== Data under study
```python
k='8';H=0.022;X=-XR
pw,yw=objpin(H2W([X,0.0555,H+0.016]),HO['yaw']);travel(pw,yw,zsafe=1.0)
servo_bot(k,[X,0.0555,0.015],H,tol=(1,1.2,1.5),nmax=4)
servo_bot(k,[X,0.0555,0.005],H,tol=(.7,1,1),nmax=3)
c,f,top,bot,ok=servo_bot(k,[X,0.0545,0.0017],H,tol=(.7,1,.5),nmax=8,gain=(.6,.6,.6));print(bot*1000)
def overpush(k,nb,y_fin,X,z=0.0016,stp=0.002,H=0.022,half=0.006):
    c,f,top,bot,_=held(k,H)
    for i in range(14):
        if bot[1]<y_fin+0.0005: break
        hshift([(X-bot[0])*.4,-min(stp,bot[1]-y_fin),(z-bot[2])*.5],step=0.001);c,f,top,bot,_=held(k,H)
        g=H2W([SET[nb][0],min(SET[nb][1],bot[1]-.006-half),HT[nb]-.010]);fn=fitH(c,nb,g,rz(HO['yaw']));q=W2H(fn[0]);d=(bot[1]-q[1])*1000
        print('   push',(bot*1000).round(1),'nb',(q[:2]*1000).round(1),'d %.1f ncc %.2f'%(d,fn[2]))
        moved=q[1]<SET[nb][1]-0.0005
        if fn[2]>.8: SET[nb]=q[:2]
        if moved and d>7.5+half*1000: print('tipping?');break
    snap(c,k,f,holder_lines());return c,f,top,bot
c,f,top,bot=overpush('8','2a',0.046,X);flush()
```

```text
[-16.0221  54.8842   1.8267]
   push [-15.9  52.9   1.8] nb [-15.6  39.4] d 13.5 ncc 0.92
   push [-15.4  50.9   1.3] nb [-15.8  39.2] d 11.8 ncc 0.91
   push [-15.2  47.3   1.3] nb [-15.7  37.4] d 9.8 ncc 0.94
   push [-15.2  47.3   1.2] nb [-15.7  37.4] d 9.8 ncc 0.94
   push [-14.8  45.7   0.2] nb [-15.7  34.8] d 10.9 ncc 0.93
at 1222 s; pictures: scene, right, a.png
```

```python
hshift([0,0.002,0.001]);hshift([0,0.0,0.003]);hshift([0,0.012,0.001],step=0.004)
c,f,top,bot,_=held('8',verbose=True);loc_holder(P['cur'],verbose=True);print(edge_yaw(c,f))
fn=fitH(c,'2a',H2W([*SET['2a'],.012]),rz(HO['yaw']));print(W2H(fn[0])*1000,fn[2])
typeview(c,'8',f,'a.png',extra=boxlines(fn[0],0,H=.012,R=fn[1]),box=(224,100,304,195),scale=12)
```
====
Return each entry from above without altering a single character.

```python
k='8';H=0.022;X=-XR
pw,yw=objpin(H2W([X,0.0555,H+0.016]),HO['yaw']);travel(pw,yw,zsafe=1.0)
servo_bot(k,[X,0.0555,0.015],H,tol=(1,1.2,1.5),nmax=4)
servo_bot(k,[X,0.0555,0.005],H,tol=(.7,1,1),nmax=3)
c,f,top,bot,ok=servo_bot(k,[X,0.0545,0.0017],H,tol=(.7,1,.5),nmax=8,gain=(.6,.6,.6));print(bot*1000)
def overpush(k,nb,y_fin,X,z=0.0016,stp=0.002,H=0.022,half=0.006):
    c,f,top,bot,_=held(k,H)
    for i in range(14):
        if bot[1]<y_fin+0.0005: break
        hshift([(X-bot[0])*.4,-min(stp,bot[1]-y_fin),(z-bot[2])*.5],step=0.001);c,f,top,bot,_=held(k,H)
        g=H2W([SET[nb][0],min(SET[nb][1],bot[1]-.006-half),HT[nb]-.010]);fn=fitH(c,nb,g,rz(HO['yaw']));q=W2H(fn[0]);d=(bot[1]-q[1])*1000
        print('   push',(bot*1000).round(1),'nb',(q[:2]*1000).round(1),'d %.1f ncc %.2f'%(d,fn[2]))
        moved=q[1]<SET[nb][1]-0.0005
        if fn[2]>.8: SET[nb]=q[:2]
        if moved and d>7.5+half*1000: print('tipping?');break
    snap(c,k,f,holder_lines());return c,f,top,bot
c,f,top,bot=overpush('8','2a',0.046,X);flush()
```

```text
[-16.0221  54.8842   1.8267]
   push [-15.9  52.9   1.8] nb [-15.6  39.4] d 13.5 ncc 0.92
   push [-15.4  50.9   1.3] nb [-15.8  39.2] d 11.8 ncc 0.91
   push [-15.2  47.3   1.3] nb [-15.7  37.4] d 9.8 ncc 0.94
   push [-15.2  47.3   1.2] nb [-15.7  37.4] d 9.8 ncc 0.94
   push [-14.8  45.7   0.2] nb [-15.7  34.8] d 10.9 ncc 0.93
at 1222 s; pictures: scene, right, a.png
```

```python
hshift([0,0.002,0.001]);hshift([0,0.0,0.003]);hshift([0,0.012,0.001],step=0.004)
c,f,top,bot,_=held('8',verbose=True);loc_holder(P['cur'],verbose=True);print(edge_yaw(c,f))
fn=fitH(c,'2a',H2W([*SET['2a'],.012]),rz(HO['yaw']));print(W2H(fn[0])*1000,fn[2])
typeview(c,'8',f,'a.png',extra=boxlines(fn[0],0,H=.012,R=fn[1]),box=(224,100,304,195),scale=12)
```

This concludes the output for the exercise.